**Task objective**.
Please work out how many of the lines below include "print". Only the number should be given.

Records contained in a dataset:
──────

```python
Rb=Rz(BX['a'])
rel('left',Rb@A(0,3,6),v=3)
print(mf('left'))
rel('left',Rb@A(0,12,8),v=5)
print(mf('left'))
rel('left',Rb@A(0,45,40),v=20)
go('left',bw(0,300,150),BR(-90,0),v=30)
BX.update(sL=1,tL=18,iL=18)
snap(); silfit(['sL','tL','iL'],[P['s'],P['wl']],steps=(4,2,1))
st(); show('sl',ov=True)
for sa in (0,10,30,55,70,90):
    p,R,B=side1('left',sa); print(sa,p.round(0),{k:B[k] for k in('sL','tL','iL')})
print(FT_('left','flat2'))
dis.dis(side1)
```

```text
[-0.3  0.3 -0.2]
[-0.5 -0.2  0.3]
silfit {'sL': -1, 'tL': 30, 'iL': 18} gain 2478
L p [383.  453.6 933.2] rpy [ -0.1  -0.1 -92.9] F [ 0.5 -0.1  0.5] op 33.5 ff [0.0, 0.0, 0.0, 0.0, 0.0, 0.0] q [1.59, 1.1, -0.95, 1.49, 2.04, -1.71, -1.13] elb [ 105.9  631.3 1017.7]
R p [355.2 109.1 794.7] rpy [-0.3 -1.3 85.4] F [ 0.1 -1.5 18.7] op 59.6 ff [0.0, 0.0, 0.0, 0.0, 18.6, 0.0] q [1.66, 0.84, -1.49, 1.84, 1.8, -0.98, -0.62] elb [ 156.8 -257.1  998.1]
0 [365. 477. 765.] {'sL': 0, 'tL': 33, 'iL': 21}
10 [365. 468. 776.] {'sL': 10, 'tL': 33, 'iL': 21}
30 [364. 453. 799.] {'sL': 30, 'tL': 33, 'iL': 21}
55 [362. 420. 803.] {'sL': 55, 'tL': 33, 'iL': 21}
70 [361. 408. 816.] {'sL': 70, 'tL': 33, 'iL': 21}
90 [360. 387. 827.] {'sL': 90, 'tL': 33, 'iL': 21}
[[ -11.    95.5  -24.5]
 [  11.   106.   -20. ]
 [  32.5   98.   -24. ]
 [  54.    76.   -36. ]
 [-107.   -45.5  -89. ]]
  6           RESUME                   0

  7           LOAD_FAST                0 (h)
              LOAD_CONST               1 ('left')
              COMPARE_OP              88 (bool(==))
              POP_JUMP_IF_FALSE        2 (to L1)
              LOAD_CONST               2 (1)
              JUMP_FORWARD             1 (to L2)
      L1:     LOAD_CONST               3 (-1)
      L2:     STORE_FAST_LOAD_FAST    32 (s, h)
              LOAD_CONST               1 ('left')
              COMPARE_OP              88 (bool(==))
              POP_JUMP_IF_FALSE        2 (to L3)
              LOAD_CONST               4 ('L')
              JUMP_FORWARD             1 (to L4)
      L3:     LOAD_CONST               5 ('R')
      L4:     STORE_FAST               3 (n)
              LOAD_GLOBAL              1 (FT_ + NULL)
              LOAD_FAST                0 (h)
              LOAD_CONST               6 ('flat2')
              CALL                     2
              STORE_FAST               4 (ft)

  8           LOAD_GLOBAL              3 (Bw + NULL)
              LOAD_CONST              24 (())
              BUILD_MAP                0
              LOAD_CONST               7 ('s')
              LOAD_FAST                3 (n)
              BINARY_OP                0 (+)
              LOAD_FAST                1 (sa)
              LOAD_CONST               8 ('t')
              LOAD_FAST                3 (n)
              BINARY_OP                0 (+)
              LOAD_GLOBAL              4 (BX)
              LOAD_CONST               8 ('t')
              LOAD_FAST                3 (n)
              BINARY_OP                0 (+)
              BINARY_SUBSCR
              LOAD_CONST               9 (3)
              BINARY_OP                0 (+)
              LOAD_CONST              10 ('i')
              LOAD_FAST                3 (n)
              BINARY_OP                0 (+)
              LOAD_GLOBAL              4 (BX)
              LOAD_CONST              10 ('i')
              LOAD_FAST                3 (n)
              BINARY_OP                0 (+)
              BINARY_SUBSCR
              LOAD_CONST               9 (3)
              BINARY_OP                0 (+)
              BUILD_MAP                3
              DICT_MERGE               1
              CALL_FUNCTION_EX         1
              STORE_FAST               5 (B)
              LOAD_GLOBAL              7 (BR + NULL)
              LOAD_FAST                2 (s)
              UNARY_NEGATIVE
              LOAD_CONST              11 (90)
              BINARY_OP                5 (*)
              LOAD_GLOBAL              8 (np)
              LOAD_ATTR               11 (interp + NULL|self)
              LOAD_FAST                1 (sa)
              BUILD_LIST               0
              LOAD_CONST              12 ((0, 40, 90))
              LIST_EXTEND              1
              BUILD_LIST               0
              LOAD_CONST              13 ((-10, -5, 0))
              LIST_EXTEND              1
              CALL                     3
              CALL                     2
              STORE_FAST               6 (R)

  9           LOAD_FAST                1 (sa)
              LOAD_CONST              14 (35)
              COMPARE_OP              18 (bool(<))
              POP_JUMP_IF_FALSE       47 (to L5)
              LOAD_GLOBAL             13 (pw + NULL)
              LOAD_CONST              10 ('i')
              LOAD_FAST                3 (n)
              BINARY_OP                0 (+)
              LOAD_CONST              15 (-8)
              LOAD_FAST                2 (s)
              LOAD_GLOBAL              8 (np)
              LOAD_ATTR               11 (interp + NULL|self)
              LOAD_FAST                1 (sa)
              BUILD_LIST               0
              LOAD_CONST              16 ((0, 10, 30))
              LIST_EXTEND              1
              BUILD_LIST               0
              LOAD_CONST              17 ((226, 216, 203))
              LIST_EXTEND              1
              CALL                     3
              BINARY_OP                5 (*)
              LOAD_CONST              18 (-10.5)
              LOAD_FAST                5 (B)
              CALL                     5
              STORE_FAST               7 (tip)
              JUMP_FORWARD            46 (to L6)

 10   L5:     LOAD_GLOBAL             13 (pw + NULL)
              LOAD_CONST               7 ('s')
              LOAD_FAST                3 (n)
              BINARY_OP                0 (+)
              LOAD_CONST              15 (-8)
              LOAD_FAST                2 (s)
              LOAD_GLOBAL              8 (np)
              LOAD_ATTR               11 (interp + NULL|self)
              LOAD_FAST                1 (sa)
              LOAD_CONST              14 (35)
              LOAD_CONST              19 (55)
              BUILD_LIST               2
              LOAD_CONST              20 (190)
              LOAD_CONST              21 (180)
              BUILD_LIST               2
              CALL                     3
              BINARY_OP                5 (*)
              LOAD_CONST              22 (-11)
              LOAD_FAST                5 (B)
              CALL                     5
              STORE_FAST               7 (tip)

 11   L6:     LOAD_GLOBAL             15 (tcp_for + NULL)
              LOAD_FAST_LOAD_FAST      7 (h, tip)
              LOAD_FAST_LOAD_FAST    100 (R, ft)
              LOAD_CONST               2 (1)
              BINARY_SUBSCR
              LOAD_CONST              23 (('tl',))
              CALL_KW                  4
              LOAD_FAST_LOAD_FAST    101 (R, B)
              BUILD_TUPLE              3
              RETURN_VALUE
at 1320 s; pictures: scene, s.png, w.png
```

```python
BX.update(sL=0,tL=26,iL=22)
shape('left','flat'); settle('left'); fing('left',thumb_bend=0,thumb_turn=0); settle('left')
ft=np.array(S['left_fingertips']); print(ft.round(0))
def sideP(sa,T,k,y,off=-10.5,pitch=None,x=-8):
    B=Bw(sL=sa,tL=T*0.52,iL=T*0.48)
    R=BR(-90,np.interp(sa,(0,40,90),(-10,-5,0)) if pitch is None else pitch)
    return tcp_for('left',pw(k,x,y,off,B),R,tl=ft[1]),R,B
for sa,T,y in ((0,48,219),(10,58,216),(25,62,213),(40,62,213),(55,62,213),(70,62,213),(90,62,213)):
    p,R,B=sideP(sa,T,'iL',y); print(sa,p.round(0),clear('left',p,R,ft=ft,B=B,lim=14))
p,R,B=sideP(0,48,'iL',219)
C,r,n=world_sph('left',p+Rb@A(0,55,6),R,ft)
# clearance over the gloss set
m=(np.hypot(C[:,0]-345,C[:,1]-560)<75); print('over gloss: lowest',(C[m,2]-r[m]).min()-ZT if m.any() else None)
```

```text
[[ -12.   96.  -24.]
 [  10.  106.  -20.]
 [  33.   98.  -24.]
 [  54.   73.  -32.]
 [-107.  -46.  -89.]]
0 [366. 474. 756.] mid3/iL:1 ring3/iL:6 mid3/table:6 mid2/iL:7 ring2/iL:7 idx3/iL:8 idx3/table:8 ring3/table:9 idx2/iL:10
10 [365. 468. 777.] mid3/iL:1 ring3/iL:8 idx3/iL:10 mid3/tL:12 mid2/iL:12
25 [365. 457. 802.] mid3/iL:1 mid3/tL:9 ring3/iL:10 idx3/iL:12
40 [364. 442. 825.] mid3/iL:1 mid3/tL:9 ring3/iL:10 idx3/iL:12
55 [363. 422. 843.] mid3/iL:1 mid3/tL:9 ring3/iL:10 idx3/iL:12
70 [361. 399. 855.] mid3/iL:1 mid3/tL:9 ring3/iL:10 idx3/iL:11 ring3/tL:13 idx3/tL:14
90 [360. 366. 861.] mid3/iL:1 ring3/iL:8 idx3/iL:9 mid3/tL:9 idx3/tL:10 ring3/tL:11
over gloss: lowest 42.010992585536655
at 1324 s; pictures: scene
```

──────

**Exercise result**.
7